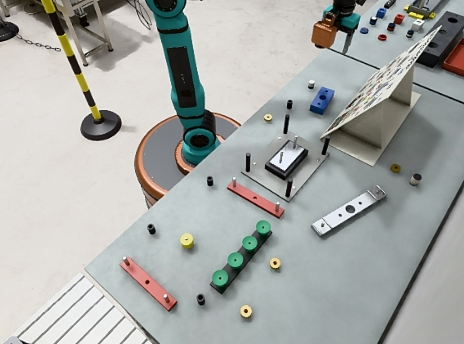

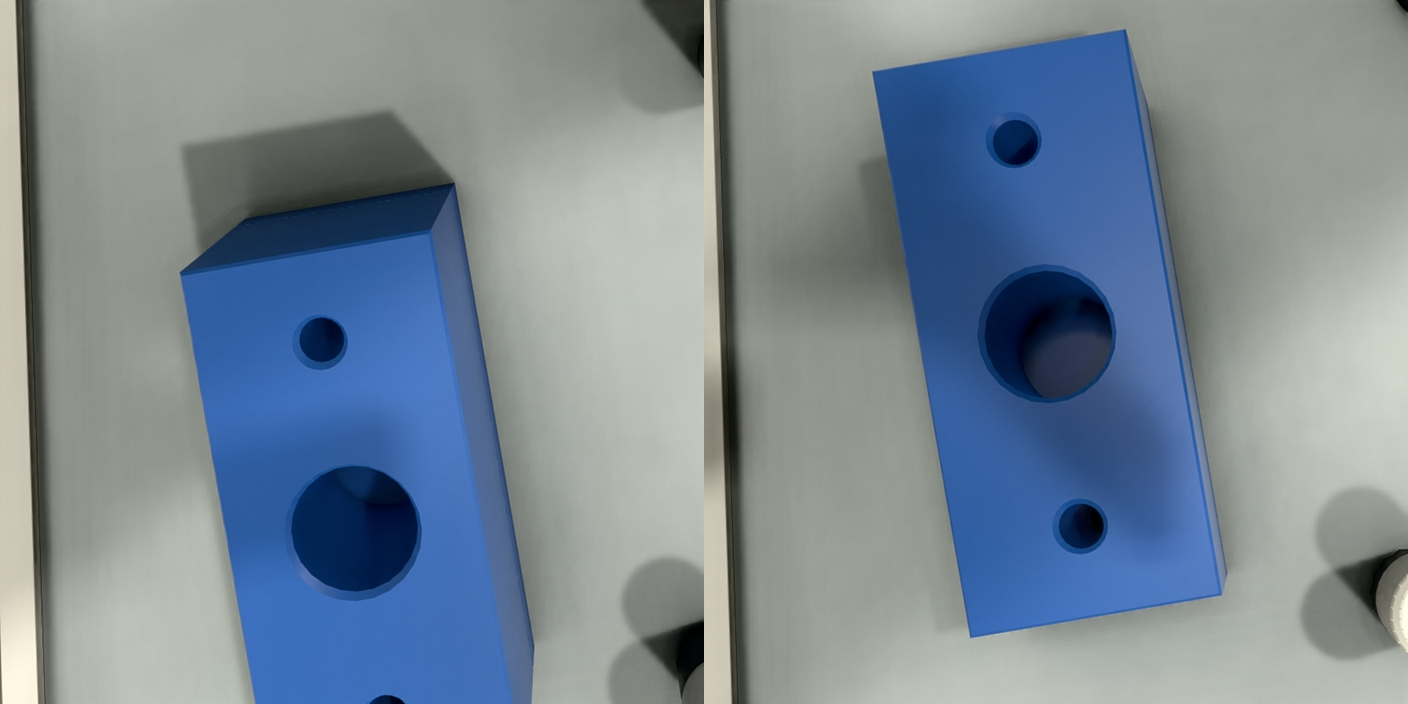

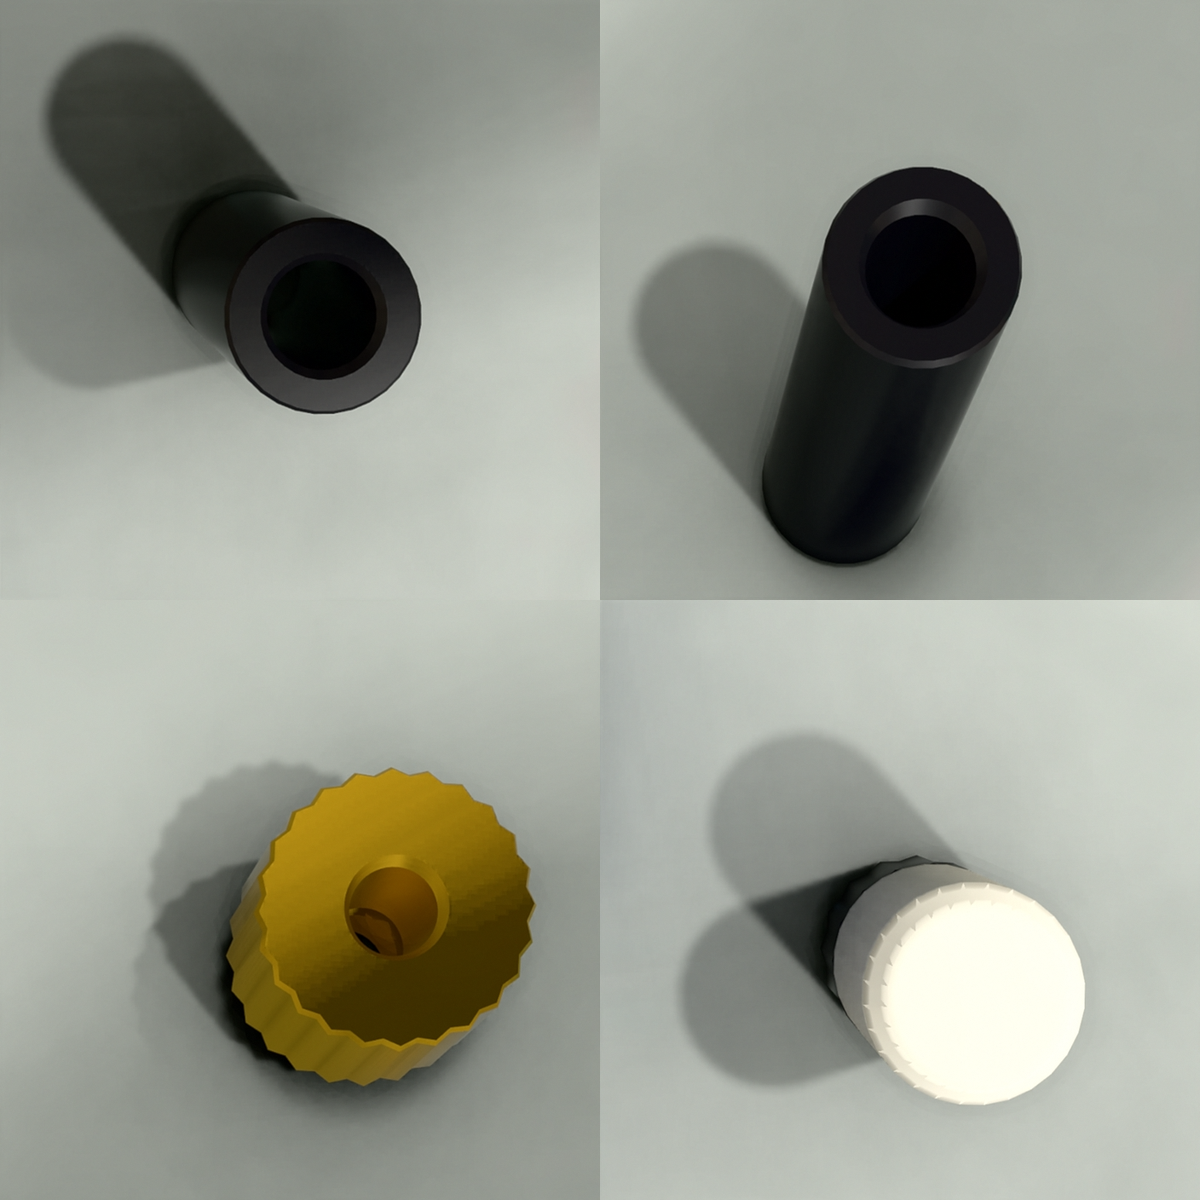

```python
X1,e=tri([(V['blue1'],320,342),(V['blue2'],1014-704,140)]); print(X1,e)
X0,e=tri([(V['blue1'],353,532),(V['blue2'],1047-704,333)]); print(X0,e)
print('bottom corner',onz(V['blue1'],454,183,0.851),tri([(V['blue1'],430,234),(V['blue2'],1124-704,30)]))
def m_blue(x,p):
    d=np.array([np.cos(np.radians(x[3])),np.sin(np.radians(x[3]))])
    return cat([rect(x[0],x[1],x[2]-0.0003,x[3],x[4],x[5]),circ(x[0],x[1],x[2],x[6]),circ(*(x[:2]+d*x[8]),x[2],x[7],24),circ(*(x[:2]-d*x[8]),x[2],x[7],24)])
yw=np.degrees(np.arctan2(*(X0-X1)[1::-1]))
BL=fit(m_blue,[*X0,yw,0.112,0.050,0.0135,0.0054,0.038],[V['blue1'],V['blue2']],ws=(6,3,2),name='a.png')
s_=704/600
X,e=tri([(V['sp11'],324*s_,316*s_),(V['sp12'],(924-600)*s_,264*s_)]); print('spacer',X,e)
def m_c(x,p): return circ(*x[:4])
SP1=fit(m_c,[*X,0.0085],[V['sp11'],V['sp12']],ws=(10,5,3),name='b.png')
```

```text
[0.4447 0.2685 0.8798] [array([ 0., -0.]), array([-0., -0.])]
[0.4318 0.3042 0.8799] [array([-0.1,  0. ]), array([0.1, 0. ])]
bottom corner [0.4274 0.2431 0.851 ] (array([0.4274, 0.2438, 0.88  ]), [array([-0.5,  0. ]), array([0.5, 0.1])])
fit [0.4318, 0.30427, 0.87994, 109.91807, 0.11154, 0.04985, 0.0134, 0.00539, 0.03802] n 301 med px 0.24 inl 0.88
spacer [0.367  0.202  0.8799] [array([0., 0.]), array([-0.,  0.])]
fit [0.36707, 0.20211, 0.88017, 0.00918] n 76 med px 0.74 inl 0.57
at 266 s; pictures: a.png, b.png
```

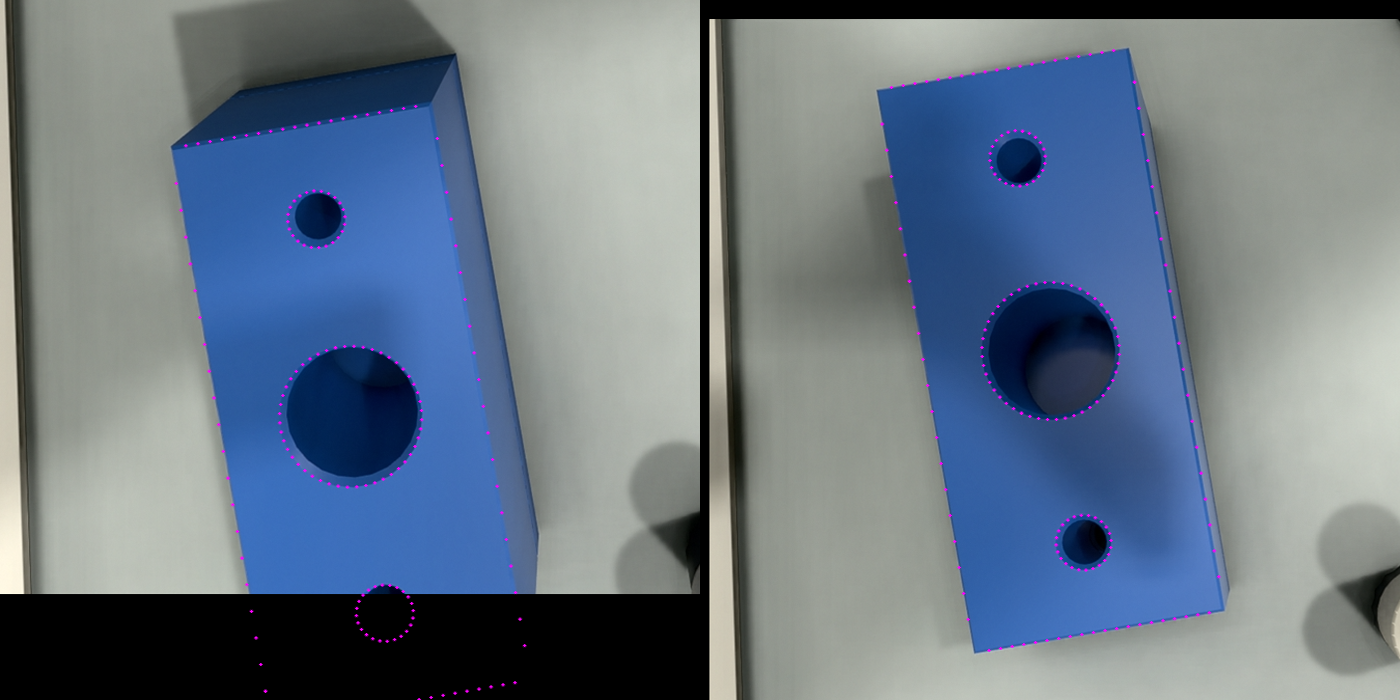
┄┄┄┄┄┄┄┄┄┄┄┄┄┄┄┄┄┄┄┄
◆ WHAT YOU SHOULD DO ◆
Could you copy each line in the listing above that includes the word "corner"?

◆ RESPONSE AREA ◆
print('bottom corner',onz(V['blue1'],454,183,0.851),tri([(V['blue1'],430,234),(V['blue2'],1124-704,30)]))
bottom corner [0.4274 0.2431 0.851 ] (array([0.4274, 0.2438, 0.88  ]), [array([-0.5,  0. ]), array([0.5, 0.1])])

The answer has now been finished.